Several issues need to be validated in future research (Table 1). First, there are not enough data regarding the role of a 250-μg dose of roflumilast. Although 250 μg of roflumilast did not lead to a decrease in exacerbation in a previous clinical trial [38], it significantly improved lung function. Enrollment criteria in that study did not match the current indications for roflumilast. No Asian patients participated in this 250-μg trial, although the BMI of Asian COPD patients is usually much lower [39-41]. The pharmacokinetics of this drug are related to BMI. Thus, it is difficult to generalize the results of this previous study using 250 μg of roflumilast to an Asian population. For example, there was no significant difference in severe exacerbation rate between the 250- and 500-μg groups [30]. The percentage of patients who experienced severe exacerbation while taking 500 μg of roflumilast was 18.1%, whereas that of patients taking a 250-μg dose was 14.3%. Further clinical trials that compare efficacy and safety between doses of 250 μg and 500 μg are necessary.

Second, the role of roflumilast is currently limited to the prevention of exacerbation. However, this needs to be extended to the treatment of exacerbation. For several decades, only two medications, systemic steroids and antibiotics, have been used for the treatment of acute exacerbation. Roflumilast has a potent anti-inflammatory effect. Thus, it is reasonable to try roflumilast during an exacerbation event. Because only one previous clinical trial produced positive results [32], a larger clinical trial should be performed in the future. Adverse effects were a major barrier in previous clinical trials. Thus, a 250-μg dose rather than a 500-μg dose should be considered in future trials.

Third, the role of PDE4Is should be investigated in early COPD patients. No medication has been shown to slow disease progression. As COPD is a chronic inflammatory disease and PDE4Is are potent anti-inflammatory agents, a clinical trial on disease modification with early COPD patients as targets would be worthwhile. The primary positive outcome could be a slower decline in FEV₁; however, functional small airway disease could be an alternative target.
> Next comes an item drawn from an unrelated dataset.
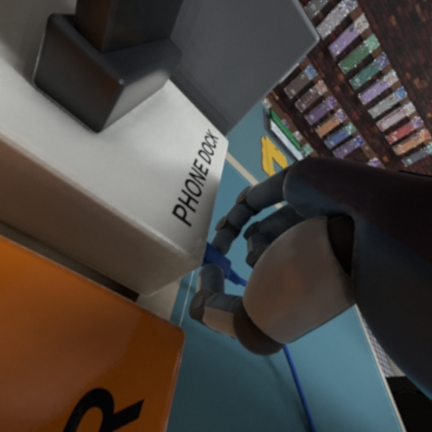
Fourth, the role of roflumilast as a mucoactive drug should be evaluated. Until now, all clinical trials of roflumilast were focused on exacerbation. Considering that roflumilast is effective in treating chronic bronchitis patients with CFTR activation as one of the mechanisms, it is reasonable to examine the effects of roflumilast on chronic bronchitis symptoms.
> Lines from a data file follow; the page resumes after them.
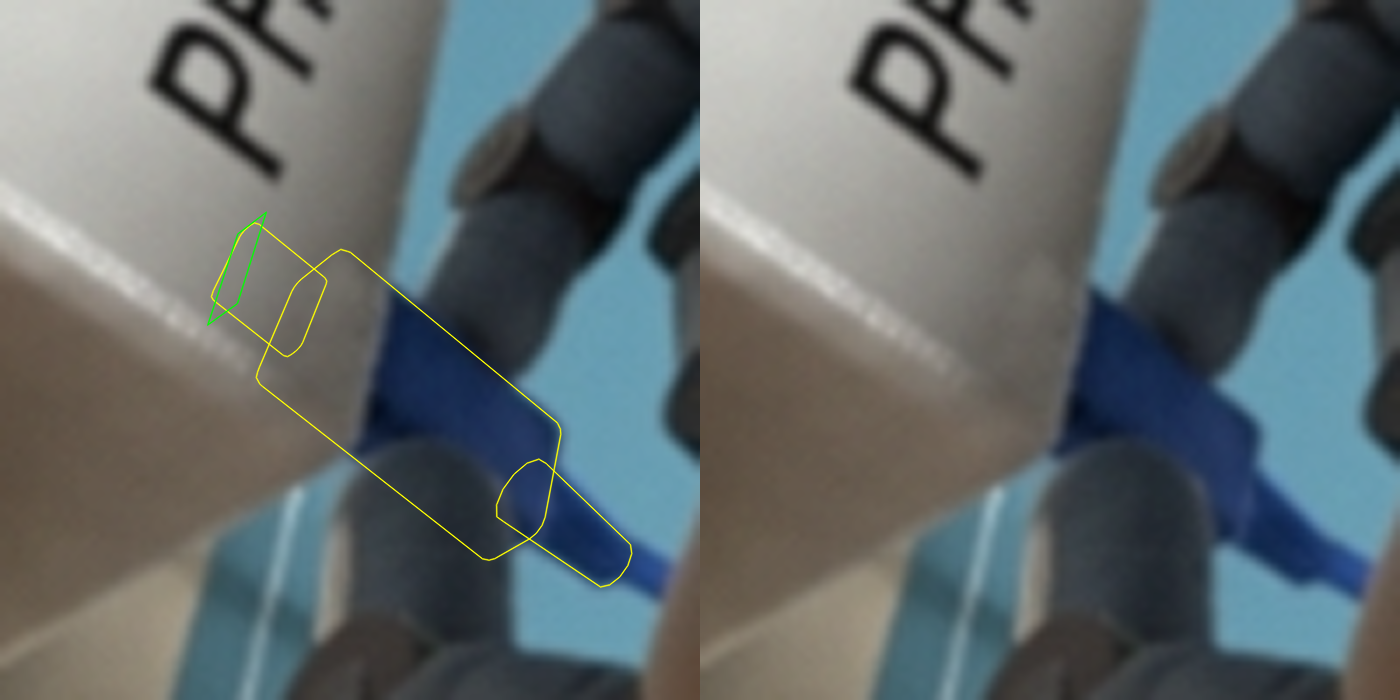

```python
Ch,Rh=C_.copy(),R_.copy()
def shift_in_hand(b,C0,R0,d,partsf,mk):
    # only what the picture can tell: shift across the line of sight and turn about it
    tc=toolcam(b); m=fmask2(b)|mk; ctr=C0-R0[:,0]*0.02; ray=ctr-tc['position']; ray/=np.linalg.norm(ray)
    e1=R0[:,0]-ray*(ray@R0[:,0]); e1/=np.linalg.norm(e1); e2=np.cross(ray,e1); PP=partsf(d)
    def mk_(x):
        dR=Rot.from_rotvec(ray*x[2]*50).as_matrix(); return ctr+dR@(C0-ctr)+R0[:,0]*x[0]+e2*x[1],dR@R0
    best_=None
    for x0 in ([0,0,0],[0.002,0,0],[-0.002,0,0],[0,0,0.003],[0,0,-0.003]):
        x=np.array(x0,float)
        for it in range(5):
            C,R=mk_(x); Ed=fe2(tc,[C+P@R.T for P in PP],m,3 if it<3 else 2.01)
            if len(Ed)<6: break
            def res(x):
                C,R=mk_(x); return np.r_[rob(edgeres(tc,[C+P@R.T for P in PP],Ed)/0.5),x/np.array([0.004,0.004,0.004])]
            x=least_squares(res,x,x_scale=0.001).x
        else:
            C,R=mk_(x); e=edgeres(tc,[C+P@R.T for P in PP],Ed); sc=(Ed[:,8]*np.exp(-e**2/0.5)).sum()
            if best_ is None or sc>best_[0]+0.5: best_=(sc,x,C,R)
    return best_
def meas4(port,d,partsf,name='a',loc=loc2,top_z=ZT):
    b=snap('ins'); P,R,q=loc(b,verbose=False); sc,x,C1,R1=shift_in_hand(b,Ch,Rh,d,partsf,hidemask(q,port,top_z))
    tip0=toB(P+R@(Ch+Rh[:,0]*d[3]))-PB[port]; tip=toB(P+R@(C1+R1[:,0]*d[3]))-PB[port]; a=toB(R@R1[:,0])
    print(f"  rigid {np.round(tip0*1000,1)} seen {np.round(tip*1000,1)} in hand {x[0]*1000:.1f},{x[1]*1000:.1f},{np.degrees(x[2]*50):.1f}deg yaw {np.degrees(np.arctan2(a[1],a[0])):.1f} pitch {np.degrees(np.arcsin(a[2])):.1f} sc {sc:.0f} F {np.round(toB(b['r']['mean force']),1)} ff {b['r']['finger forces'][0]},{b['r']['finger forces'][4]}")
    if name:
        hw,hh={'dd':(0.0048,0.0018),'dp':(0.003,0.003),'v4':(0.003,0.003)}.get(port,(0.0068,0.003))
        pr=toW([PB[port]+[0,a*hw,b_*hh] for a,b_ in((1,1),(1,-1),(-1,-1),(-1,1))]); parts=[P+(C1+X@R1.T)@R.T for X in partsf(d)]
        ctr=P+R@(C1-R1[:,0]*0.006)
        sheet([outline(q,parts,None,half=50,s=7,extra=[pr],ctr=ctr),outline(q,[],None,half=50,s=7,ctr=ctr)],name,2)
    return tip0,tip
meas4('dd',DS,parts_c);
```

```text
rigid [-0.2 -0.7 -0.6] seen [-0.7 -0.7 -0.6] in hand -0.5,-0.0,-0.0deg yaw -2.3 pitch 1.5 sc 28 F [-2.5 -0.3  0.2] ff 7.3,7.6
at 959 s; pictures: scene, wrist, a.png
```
Fifth, as an inhaled PDE4I has been developed, a large phase III clinical trial should be performed. Whether inhaled PDE4I should be limited to patients with severe symptoms and a history of frequent exacerbation is also in question. The effects of the inhaled PDE4I on not only exacerbation but also lung function and chronic bronchitis symptoms need to be examined.
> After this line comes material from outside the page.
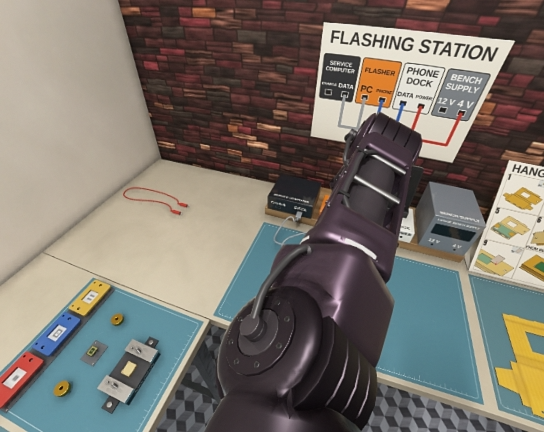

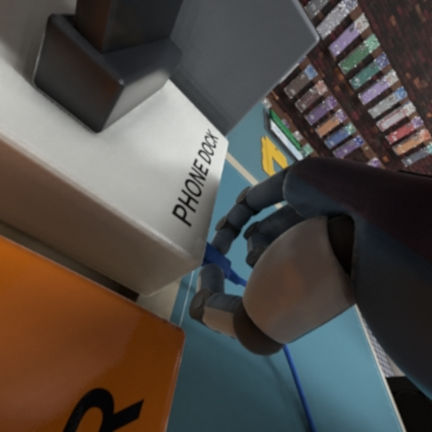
PDE4Is are potent anti-inflammatory agents that have been used to prevent COPD exacerbation. Other mechanisms such as CFTR activation and overcoming corticosteroid resistance are being evaluated and elucidated (Fig. 2). High blood eosinophil levels and a history of hospitalization are emerging new biomarkers that better predict the outcomes of roflumilast along with the classic biomarkers of FEV₁ < 50% and a chronic bronchitis phenotype. Adverse effects are common in clinical practice, and a 250-μg dose may reduce the incidence of such effects. A recently developed inhaled PDE4I exhibits promise and is currently being assessed in ongoing clinical trials. Future PDE4I research should be focused on disease modification.